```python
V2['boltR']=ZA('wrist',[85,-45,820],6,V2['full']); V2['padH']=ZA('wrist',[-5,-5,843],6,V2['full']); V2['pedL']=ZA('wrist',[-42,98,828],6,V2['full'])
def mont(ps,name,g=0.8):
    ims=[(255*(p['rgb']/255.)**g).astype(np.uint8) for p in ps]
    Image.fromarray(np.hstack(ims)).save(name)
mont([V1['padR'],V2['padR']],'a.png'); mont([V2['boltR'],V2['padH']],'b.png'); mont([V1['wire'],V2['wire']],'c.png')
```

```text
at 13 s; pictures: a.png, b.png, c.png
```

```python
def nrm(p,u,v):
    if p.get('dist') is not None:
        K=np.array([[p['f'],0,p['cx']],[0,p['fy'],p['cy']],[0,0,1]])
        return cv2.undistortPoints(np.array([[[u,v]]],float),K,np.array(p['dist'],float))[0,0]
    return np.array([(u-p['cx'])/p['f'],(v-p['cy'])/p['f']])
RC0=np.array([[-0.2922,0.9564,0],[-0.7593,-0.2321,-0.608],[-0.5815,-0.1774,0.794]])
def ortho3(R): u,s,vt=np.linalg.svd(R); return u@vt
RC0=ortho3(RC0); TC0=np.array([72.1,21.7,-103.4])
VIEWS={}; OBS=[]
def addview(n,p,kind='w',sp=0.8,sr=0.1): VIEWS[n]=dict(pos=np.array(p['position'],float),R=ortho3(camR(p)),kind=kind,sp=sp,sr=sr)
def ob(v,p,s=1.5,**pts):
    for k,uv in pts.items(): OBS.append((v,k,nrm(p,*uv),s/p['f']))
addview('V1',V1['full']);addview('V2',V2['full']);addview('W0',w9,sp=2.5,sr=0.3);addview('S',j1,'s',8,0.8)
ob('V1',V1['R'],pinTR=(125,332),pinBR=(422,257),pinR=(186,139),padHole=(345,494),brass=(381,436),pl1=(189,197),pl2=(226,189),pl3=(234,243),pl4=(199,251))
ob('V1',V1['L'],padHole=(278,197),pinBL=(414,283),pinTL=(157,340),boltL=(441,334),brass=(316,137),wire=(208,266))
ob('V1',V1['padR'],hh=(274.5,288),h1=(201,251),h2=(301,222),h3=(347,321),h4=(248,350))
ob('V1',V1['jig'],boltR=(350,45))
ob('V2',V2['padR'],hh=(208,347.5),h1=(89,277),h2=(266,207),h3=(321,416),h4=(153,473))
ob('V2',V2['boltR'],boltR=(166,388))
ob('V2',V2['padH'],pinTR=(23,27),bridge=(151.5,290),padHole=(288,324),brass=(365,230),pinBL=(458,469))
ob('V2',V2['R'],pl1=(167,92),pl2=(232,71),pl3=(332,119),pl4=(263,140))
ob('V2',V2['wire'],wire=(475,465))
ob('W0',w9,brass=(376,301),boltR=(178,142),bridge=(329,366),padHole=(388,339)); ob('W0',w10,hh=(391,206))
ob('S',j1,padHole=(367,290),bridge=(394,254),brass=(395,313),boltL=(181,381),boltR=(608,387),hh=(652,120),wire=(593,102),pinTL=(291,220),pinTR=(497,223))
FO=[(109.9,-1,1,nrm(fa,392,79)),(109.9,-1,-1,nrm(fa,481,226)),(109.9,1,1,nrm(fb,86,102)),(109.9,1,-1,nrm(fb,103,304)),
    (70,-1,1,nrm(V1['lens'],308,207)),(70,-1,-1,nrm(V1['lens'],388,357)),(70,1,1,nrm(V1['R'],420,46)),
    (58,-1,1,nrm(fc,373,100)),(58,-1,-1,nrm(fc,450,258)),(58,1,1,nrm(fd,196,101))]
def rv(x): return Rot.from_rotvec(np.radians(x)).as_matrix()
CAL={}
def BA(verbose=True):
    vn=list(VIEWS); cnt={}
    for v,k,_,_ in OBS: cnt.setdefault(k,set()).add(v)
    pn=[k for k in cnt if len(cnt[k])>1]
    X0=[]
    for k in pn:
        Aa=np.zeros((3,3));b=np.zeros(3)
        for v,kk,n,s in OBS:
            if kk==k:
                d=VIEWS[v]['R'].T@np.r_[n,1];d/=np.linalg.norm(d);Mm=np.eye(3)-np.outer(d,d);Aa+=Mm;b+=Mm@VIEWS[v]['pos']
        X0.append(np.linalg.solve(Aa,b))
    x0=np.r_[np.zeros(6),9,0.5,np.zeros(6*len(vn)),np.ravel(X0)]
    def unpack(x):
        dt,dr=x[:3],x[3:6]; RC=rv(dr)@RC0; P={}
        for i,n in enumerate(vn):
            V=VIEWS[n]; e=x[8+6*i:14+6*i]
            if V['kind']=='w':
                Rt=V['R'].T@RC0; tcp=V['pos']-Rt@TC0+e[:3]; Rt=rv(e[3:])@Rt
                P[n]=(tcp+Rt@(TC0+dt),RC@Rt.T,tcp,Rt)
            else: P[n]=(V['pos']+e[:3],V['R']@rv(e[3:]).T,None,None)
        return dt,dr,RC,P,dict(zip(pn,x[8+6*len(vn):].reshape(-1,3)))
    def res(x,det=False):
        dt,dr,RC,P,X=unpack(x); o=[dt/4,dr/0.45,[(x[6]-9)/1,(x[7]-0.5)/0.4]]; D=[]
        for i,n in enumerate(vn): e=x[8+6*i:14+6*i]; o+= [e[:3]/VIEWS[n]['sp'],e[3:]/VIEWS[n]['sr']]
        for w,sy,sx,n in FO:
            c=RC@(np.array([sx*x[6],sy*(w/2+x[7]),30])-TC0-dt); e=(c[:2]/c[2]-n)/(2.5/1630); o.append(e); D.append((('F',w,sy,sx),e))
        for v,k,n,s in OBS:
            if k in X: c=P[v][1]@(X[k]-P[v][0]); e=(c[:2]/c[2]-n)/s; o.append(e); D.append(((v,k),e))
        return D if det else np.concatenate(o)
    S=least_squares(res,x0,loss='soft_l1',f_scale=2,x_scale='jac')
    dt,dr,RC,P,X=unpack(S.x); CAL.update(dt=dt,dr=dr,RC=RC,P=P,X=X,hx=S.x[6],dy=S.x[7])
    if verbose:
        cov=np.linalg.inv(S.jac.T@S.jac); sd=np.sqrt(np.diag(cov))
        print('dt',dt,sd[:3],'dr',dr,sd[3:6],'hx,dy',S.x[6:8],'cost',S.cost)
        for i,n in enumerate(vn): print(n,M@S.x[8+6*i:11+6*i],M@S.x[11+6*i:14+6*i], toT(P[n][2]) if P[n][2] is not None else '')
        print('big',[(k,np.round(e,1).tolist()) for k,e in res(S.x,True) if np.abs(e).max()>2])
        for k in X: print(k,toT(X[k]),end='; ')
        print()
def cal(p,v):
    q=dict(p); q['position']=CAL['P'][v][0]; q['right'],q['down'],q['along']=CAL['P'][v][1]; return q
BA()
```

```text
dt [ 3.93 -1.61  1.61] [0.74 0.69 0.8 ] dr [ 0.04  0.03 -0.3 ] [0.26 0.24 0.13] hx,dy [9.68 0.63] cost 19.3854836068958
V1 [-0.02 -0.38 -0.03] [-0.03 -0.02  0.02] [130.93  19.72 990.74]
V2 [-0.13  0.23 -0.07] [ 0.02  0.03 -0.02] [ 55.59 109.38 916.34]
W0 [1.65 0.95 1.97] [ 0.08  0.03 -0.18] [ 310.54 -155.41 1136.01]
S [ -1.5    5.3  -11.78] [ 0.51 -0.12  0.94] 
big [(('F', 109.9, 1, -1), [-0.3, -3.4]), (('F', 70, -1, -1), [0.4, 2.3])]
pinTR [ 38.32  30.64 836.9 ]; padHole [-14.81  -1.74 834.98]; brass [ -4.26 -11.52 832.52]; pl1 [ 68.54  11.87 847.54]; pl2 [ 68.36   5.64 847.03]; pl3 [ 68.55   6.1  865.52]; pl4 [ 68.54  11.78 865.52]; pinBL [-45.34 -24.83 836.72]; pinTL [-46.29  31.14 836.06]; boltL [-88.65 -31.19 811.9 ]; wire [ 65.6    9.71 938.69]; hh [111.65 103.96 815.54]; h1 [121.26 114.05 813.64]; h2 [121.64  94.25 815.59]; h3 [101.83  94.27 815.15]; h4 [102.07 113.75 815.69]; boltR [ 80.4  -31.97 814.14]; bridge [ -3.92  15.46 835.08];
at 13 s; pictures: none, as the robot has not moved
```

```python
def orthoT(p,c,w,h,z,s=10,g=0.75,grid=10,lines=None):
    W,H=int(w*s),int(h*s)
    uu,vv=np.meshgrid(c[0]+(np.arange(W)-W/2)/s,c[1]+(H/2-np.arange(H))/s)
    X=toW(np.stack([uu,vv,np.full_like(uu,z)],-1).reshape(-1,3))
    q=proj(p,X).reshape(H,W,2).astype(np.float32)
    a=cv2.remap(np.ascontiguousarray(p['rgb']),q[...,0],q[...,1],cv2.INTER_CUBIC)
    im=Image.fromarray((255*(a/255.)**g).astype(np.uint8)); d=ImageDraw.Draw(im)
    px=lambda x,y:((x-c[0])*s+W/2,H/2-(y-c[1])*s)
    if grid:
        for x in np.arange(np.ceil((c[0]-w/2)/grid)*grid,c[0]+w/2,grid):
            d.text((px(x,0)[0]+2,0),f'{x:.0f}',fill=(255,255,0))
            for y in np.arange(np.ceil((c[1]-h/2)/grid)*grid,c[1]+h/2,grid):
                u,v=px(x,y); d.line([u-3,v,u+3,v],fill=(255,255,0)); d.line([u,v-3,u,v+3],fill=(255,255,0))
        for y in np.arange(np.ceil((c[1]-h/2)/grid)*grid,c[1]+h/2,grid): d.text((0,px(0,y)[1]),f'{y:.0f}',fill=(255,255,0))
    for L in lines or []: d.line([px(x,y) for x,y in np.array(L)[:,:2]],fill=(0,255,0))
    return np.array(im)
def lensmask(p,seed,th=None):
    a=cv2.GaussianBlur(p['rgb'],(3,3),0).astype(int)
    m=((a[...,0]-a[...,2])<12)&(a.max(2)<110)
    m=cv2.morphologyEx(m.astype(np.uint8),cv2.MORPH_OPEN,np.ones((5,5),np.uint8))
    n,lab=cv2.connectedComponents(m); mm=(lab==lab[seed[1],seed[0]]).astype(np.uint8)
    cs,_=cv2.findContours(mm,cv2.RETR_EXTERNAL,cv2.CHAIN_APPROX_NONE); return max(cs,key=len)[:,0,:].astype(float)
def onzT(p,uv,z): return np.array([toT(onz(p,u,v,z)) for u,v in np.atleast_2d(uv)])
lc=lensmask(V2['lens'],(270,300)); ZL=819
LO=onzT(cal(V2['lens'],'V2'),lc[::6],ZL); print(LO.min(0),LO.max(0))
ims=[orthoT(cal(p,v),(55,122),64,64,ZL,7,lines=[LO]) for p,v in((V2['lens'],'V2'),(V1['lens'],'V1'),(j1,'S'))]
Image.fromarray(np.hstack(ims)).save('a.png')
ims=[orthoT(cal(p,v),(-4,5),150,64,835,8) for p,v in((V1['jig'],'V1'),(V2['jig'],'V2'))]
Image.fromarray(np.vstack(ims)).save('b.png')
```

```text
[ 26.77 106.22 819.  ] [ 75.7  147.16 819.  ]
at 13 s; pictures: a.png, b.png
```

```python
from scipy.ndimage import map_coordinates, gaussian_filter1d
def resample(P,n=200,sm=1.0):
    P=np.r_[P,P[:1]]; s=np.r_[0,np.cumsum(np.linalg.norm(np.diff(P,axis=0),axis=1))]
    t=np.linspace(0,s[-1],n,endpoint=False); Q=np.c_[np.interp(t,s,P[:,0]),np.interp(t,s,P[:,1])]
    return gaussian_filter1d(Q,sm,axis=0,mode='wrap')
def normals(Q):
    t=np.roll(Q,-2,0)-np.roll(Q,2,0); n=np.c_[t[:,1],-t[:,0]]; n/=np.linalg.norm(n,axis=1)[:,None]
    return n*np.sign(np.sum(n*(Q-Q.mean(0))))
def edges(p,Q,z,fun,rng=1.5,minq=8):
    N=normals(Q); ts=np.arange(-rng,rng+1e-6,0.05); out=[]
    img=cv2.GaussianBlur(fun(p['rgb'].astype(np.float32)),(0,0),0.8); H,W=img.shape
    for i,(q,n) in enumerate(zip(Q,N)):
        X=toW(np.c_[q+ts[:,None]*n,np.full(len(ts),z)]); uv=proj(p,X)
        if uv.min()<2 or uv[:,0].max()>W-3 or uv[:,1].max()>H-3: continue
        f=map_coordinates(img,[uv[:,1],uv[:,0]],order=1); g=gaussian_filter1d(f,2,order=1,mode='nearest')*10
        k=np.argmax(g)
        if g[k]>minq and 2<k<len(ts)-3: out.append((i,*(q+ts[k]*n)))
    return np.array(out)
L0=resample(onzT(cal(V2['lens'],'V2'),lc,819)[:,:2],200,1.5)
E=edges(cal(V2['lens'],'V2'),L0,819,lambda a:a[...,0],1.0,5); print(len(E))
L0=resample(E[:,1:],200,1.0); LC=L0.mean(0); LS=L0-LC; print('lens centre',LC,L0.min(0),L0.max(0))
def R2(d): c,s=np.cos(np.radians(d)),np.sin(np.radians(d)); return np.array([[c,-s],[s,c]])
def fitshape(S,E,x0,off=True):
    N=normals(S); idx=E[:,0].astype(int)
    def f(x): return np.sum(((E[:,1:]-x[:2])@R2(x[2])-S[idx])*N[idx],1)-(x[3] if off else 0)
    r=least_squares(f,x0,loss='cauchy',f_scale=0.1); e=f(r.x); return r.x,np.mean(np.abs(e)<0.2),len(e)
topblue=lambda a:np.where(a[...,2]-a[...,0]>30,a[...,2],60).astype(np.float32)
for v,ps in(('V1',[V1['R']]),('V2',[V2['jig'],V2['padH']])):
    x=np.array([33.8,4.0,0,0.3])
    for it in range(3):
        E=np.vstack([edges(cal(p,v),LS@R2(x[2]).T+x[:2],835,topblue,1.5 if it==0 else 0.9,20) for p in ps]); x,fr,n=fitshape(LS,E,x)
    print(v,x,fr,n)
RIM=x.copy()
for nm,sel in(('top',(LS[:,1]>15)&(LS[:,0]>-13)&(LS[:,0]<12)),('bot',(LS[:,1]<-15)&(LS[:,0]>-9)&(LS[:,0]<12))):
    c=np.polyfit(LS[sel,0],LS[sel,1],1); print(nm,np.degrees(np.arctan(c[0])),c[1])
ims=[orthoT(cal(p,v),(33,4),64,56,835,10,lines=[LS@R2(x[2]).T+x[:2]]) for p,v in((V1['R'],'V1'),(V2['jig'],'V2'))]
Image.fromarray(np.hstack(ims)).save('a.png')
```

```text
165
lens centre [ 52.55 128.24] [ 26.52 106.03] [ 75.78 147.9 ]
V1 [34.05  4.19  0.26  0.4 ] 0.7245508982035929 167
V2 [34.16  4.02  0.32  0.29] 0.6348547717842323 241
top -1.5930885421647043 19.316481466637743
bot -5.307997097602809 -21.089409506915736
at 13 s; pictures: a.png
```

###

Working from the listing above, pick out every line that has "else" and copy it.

            else: P[n]=(V['pos']+e[:3],V['R']@rv(e[3:]).T,None,None)
        return D if det else np.concatenate(o)
        for i,n in enumerate(vn): print(n,M@S.x[8+6*i:11+6*i],M@S.x[11+6*i:14+6*i], toT(P[n][2]) if P[n][2] is not None else '')
    def f(x): return np.sum(((E[:,1:]-x[:2])@R2(x[2])-S[idx])*N[idx],1)-(x[3] if off else 0)
        E=np.vstack([edges(cal(p,v),LS@R2(x[2]).T+x[:2],835,topblue,1.5 if it==0 else 0.9,20) for p in ps]); x,fr,n=fitshape(LS,E,x)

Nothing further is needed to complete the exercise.